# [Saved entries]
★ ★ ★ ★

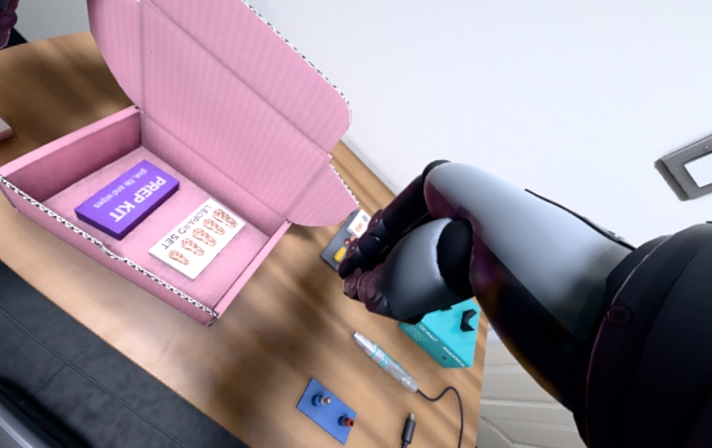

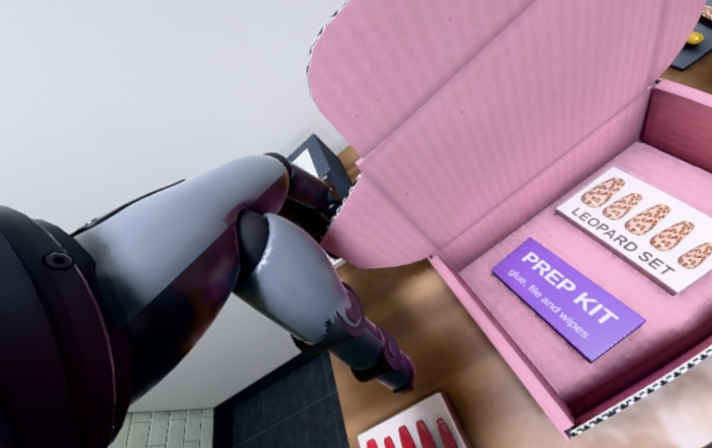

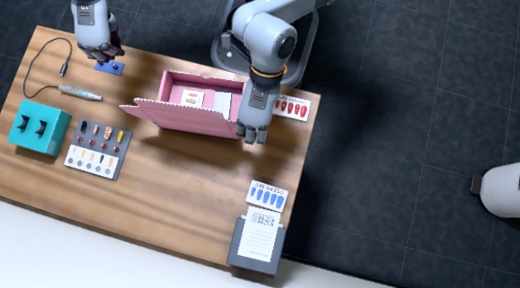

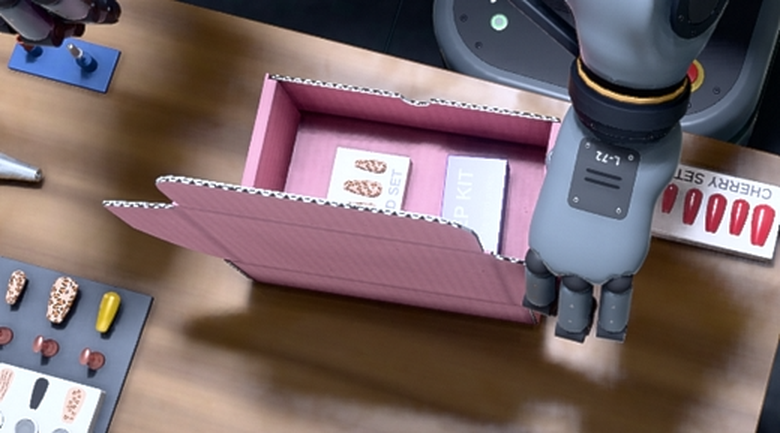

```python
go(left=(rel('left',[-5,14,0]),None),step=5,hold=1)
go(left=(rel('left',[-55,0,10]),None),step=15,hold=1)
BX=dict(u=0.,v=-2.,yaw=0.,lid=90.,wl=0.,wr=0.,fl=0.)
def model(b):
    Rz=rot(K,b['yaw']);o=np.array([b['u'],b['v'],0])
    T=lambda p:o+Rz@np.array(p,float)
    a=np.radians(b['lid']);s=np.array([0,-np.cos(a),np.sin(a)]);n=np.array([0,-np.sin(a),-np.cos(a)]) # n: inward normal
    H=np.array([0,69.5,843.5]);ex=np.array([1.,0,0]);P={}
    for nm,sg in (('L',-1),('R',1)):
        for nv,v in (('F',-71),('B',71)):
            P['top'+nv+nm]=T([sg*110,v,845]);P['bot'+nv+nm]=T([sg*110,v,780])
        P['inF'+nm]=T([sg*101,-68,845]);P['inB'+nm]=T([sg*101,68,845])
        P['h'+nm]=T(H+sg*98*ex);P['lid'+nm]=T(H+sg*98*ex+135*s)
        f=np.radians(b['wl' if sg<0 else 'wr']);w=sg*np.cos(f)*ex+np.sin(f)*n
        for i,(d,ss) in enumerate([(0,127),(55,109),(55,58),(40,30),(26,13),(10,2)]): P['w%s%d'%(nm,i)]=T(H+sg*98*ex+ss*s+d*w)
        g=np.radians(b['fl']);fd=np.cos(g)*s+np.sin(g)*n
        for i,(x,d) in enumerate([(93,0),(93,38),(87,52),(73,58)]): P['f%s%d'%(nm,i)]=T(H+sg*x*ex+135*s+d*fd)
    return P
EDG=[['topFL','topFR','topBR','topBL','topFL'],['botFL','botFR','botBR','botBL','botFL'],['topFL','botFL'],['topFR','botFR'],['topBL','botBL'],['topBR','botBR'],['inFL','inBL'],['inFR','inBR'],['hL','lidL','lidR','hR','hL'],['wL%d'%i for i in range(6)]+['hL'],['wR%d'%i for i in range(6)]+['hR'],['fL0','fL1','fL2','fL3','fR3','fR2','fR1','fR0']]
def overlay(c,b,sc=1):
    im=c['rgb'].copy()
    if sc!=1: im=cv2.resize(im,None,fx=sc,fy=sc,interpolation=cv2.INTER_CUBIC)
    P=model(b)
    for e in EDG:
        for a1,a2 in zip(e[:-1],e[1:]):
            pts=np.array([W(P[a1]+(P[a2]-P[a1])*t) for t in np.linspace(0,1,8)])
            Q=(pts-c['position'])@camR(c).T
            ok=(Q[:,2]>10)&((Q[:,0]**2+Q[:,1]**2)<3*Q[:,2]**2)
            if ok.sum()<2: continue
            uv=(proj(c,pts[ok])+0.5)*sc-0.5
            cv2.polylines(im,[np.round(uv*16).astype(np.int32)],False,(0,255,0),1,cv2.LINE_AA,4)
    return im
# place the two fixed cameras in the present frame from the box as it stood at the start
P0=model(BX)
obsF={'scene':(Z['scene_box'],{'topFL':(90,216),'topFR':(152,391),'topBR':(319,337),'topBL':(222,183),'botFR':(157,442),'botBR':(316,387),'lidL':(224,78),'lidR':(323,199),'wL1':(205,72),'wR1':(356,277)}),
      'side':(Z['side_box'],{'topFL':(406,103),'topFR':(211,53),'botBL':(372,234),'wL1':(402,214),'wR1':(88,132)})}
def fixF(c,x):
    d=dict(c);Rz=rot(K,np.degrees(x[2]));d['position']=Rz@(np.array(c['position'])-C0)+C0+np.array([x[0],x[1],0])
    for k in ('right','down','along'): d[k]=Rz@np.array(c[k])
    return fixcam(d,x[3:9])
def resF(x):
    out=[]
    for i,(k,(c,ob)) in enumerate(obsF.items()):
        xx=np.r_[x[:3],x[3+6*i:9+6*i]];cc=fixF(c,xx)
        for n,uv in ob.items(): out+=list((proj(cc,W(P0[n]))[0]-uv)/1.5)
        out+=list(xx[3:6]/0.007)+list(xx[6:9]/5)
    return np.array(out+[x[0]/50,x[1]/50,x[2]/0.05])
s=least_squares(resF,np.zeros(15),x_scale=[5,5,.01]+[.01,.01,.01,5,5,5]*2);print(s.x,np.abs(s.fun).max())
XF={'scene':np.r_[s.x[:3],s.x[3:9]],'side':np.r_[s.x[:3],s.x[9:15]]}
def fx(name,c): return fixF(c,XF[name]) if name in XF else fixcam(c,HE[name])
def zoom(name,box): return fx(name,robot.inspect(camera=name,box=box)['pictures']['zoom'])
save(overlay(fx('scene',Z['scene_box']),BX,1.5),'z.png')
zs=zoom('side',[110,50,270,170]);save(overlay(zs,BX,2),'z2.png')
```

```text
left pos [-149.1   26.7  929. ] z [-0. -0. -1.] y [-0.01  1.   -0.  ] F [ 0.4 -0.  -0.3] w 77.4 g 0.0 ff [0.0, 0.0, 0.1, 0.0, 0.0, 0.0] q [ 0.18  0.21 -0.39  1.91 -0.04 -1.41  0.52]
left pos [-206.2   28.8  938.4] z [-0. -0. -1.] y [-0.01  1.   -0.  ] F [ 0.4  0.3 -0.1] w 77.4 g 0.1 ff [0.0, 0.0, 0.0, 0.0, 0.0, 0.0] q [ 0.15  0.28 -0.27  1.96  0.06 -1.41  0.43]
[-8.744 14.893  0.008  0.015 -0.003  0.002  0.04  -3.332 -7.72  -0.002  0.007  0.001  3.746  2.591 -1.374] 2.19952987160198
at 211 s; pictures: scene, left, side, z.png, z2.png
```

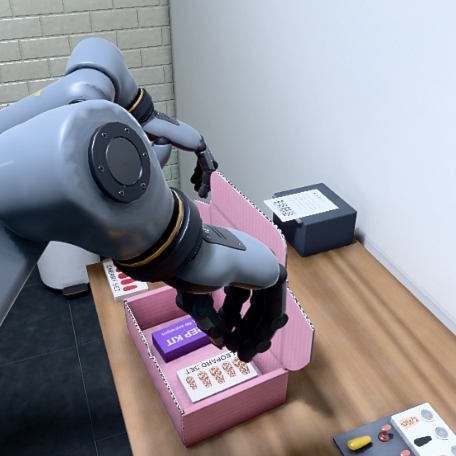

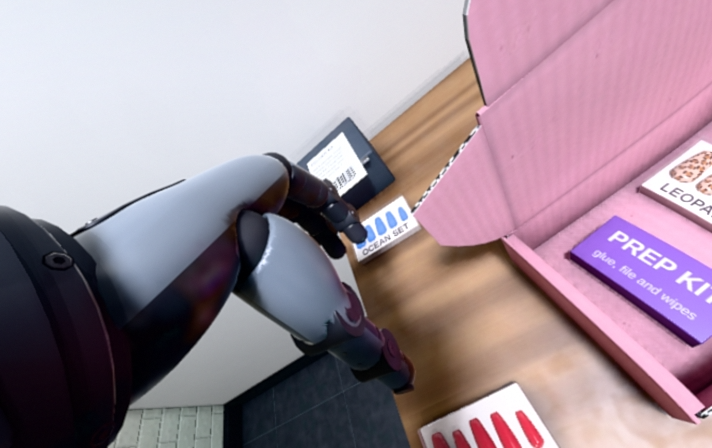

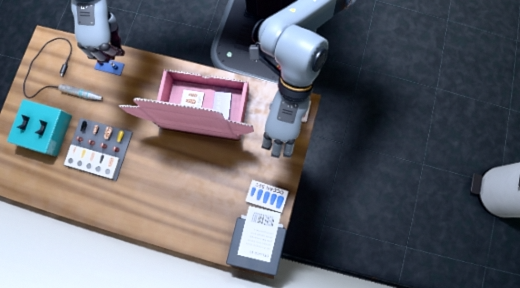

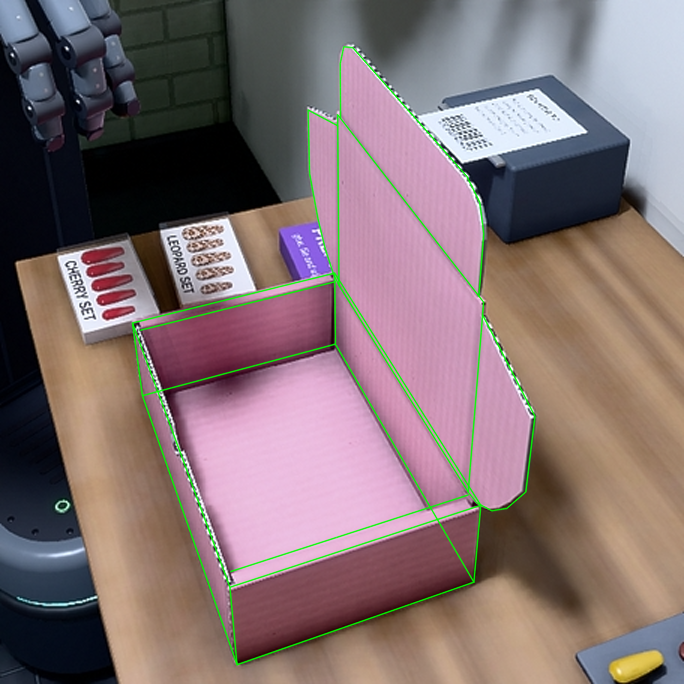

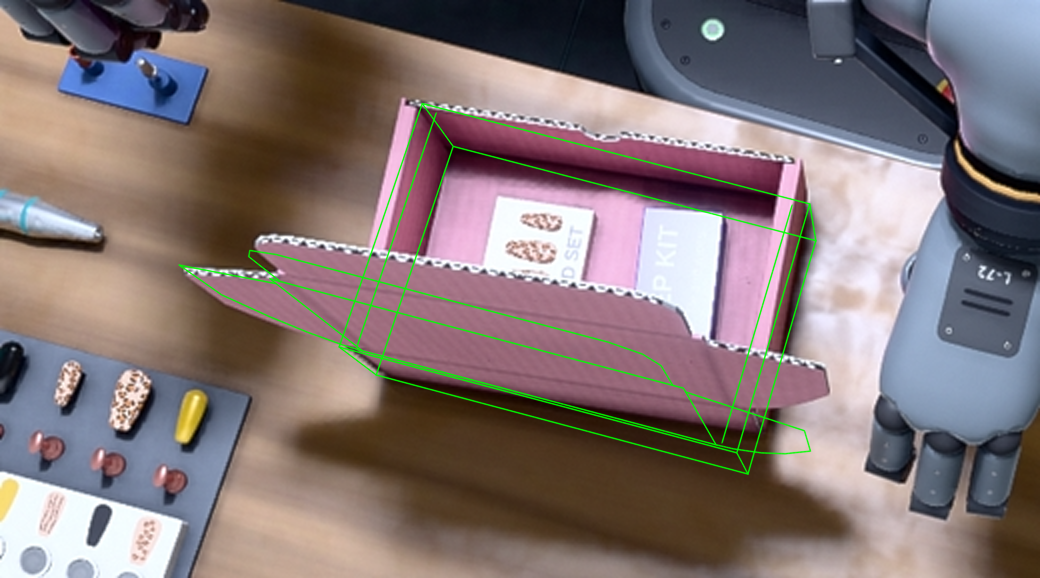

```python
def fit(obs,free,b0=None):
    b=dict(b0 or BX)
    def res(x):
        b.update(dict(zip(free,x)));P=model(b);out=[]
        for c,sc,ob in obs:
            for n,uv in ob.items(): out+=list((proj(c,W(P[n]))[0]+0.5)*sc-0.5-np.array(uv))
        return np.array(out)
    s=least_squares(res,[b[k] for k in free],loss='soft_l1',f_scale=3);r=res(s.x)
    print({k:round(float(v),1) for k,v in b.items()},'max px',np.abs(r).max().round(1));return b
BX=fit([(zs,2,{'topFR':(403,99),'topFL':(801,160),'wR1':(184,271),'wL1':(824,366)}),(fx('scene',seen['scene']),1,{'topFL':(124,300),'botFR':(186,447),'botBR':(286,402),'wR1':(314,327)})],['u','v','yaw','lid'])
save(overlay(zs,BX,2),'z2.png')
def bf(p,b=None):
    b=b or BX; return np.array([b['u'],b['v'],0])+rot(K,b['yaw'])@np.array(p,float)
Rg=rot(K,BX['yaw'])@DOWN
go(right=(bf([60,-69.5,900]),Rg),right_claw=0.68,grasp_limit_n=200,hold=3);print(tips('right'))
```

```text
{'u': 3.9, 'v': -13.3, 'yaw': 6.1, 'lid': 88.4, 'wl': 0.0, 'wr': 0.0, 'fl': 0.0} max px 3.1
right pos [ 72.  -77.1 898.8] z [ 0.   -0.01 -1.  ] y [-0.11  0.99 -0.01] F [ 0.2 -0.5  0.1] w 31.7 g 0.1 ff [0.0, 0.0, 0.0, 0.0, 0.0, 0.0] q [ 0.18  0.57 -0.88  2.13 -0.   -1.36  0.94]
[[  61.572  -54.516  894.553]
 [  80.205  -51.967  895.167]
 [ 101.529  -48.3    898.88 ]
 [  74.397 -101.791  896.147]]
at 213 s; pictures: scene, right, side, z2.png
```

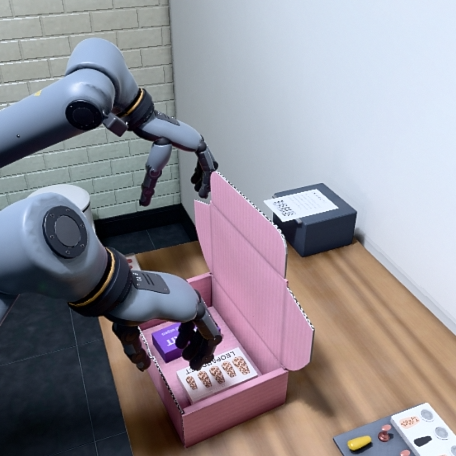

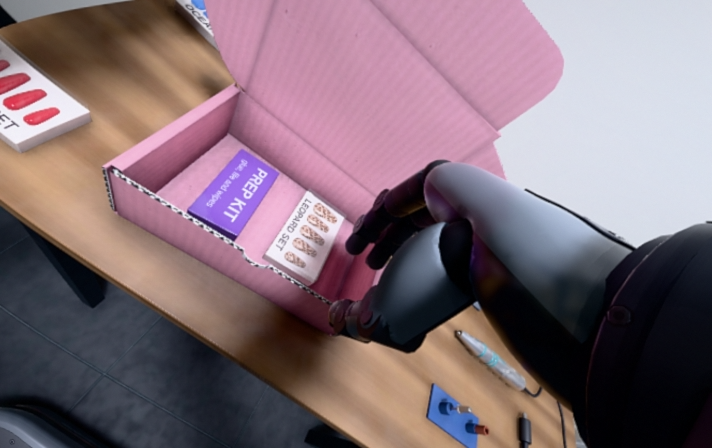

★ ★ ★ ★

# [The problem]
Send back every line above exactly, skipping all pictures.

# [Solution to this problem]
```python
go(left=(rel('left',[-5,14,0]),None),step=5,hold=1)
go(left=(rel('left',[-55,0,10]),None),step=15,hold=1)
BX=dict(u=0.,v=-2.,yaw=0.,lid=90.,wl=0.,wr=0.,fl=0.)
def model(b):
    Rz=rot(K,b['yaw']);o=np.array([b['u'],b['v'],0])
    T=lambda p:o+Rz@np.array(p,float)
    a=np.radians(b['lid']);s=np.array([0,-np.cos(a),np.sin(a)]);n=np.array([0,-np.sin(a),-np.cos(a)]) # n: inward normal
    H=np.array([0,69.5,843.5]);ex=np.array([1.,0,0]);P={}
    for nm,sg in (('L',-1),('R',1)):
        for nv,v in (('F',-71),('B',71)):
            P['top'+nv+nm]=T([sg*110,v,845]);P['bot'+nv+nm]=T([sg*110,v,780])
        P['inF'+nm]=T([sg*101,-68,845]);P['inB'+nm]=T([sg*101,68,845])
        P['h'+nm]=T(H+sg*98*ex);P['lid'+nm]=T(H+sg*98*ex+135*s)
        f=np.radians(b['wl' if sg<0 else 'wr']);w=sg*np.cos(f)*ex+np.sin(f)*n
        for i,(d,ss) in enumerate([(0,127),(55,109),(55,58),(40,30),(26,13),(10,2)]): P['w%s%d'%(nm,i)]=T(H+sg*98*ex+ss*s+d*w)
        g=np.radians(b['fl']);fd=np.cos(g)*s+np.sin(g)*n
        for i,(x,d) in enumerate([(93,0),(93,38),(87,52),(73,58)]): P['f%s%d'%(nm,i)]=T(H+sg*x*ex+135*s+d*fd)
    return P
EDG=[['topFL','topFR','topBR','topBL','topFL'],['botFL','botFR','botBR','botBL','botFL'],['topFL','botFL'],['topFR','botFR'],['topBL','botBL'],['topBR','botBR'],['inFL','inBL'],['inFR','inBR'],['hL','lidL','lidR','hR','hL'],['wL%d'%i for i in range(6)]+['hL'],['wR%d'%i for i in range(6)]+['hR'],['fL0','fL1','fL2','fL3','fR3','fR2','fR1','fR0']]
def overlay(c,b,sc=1):
    im=c['rgb'].copy()
    if sc!=1: im=cv2.resize(im,None,fx=sc,fy=sc,interpolation=cv2.INTER_CUBIC)
    P=model(b)
    for e in EDG:
        for a1,a2 in zip(e[:-1],e[1:]):
            pts=np.array([W(P[a1]+(P[a2]-P[a1])*t) for t in np.linspace(0,1,8)])
            Q=(pts-c['position'])@camR(c).T
            ok=(Q[:,2]>10)&((Q[:,0]**2+Q[:,1]**2)<3*Q[:,2]**2)
            if ok.sum()<2: continue
            uv=(proj(c,pts[ok])+0.5)*sc-0.5
            cv2.polylines(im,[np.round(uv*16).astype(np.int32)],False,(0,255,0),1,cv2.LINE_AA,4)
    return im
# place the two fixed cameras in the present frame from the box as it stood at the start
P0=model(BX)
obsF={'scene':(Z['scene_box'],{'topFL':(90,216),'topFR':(152,391),'topBR':(319,337),'topBL':(222,183),'botFR':(157,442),'botBR':(316,387),'lidL':(224,78),'lidR':(323,199),'wL1':(205,72),'wR1':(356,277)}),
      'side':(Z['side_box'],{'topFL':(406,103),'topFR':(211,53),'botBL':(372,234),'wL1':(402,214),'wR1':(88,132)})}
def fixF(c,x):
    d=dict(c);Rz=rot(K,np.degrees(x[2]));d['position']=Rz@(np.array(c['position'])-C0)+C0+np.array([x[0],x[1],0])
    for k in ('right','down','along'): d[k]=Rz@np.array(c[k])
    return fixcam(d,x[3:9])
def resF(x):
    out=[]
    for i,(k,(c,ob)) in enumerate(obsF.items()):
        xx=np.r_[x[:3],x[3+6*i:9+6*i]];cc=fixF(c,xx)
        for n,uv in ob.items(): out+=list((proj(cc,W(P0[n]))[0]-uv)/1.5)
        out+=list(xx[3:6]/0.007)+list(xx[6:9]/5)
    return np.array(out+[x[0]/50,x[1]/50,x[2]/0.05])
s=least_squares(resF,np.zeros(15),x_scale=[5,5,.01]+[.01,.01,.01,5,5,5]*2);print(s.x,np.abs(s.fun).max())
XF={'scene':np.r_[s.x[:3],s.x[3:9]],'side':np.r_[s.x[:3],s.x[9:15]]}
def fx(name,c): return fixF(c,XF[name]) if name in XF else fixcam(c,HE[name])
def zoom(name,box): return fx(name,robot.inspect(camera=name,box=box)['pictures']['zoom'])
save(overlay(fx('scene',Z['scene_box']),BX,1.5),'z.png')
zs=zoom('side',[110,50,270,170]);save(overlay(zs,BX,2),'z2.png')
```

```text
left pos [-149.1   26.7  929. ] z [-0. -0. -1.] y [-0.01  1.   -0.  ] F [ 0.4 -0.  -0.3] w 77.4 g 0.0 ff [0.0, 0.0, 0.1, 0.0, 0.0, 0.0] q [ 0.18  0.21 -0.39  1.91 -0.04 -1.41  0.52]
left pos [-206.2   28.8  938.4] z [-0. -0. -1.] y [-0.01  1.   -0.  ] F [ 0.4  0.3 -0.1] w 77.4 g 0.1 ff [0.0, 0.0, 0.0, 0.0, 0.0, 0.0] q [ 0.15  0.28 -0.27  1.96  0.06 -1.41  0.43]
[-8.744 14.893  0.008  0.015 -0.003  0.002  0.04  -3.332 -7.72  -0.002  0.007  0.001  3.746  2.591 -1.374] 2.19952987160198
at 211 s; pictures: scene, left, side, z.png, z2.png
```






```python
def fit(obs,free,b0=None):
    b=dict(b0 or BX)
    def res(x):
        b.update(dict(zip(free,x)));P=model(b);out=[]
        for c,sc,ob in obs:
            for n,uv in ob.items(): out+=list((proj(c,W(P[n]))[0]+0.5)*sc-0.5-np.array(uv))
        return np.array(out)
    s=least_squares(res,[b[k] for k in free],loss='soft_l1',f_scale=3);r=res(s.x)
    print({k:round(float(v),1) for k,v in b.items()},'max px',np.abs(r).max().round(1));return b
BX=fit([(zs,2,{'topFR':(403,99),'topFL':(801,160),'wR1':(184,271),'wL1':(824,366)}),(fx('scene',seen['scene']),1,{'topFL':(124,300),'botFR':(186,447),'botBR':(286,402),'wR1':(314,327)})],['u','v','yaw','lid'])
save(overlay(zs,BX,2),'z2.png')
def bf(p,b=None):
    b=b or BX; return np.array([b['u'],b['v'],0])+rot(K,b['yaw'])@np.array(p,float)
Rg=rot(K,BX['yaw'])@DOWN
go(right=(bf([60,-69.5,900]),Rg),right_claw=0.68,grasp_limit_n=200,hold=3);print(tips('right'))
```

```text
{'u': 3.9, 'v': -13.3, 'yaw': 6.1, 'lid': 88.4, 'wl': 0.0, 'wr': 0.0, 'fl': 0.0} max px 3.1
right pos [ 72.  -77.1 898.8] z [ 0.   -0.01 -1.  ] y [-0.11  0.99 -0.01] F [ 0.2 -0.5  0.1] w 31.7 g 0.1 ff [0.0, 0.0, 0.0, 0.0, 0.0, 0.0] q [ 0.18  0.57 -0.88  2.13 -0.   -1.36  0.94]
[[  61.572  -54.516  894.553]
 [  80.205  -51.967  895.167]
 [ 101.529  -48.3    898.88 ]
 [  74.397 -101.791  896.147]]
at 213 s; pictures: scene, right, side, z2.png
```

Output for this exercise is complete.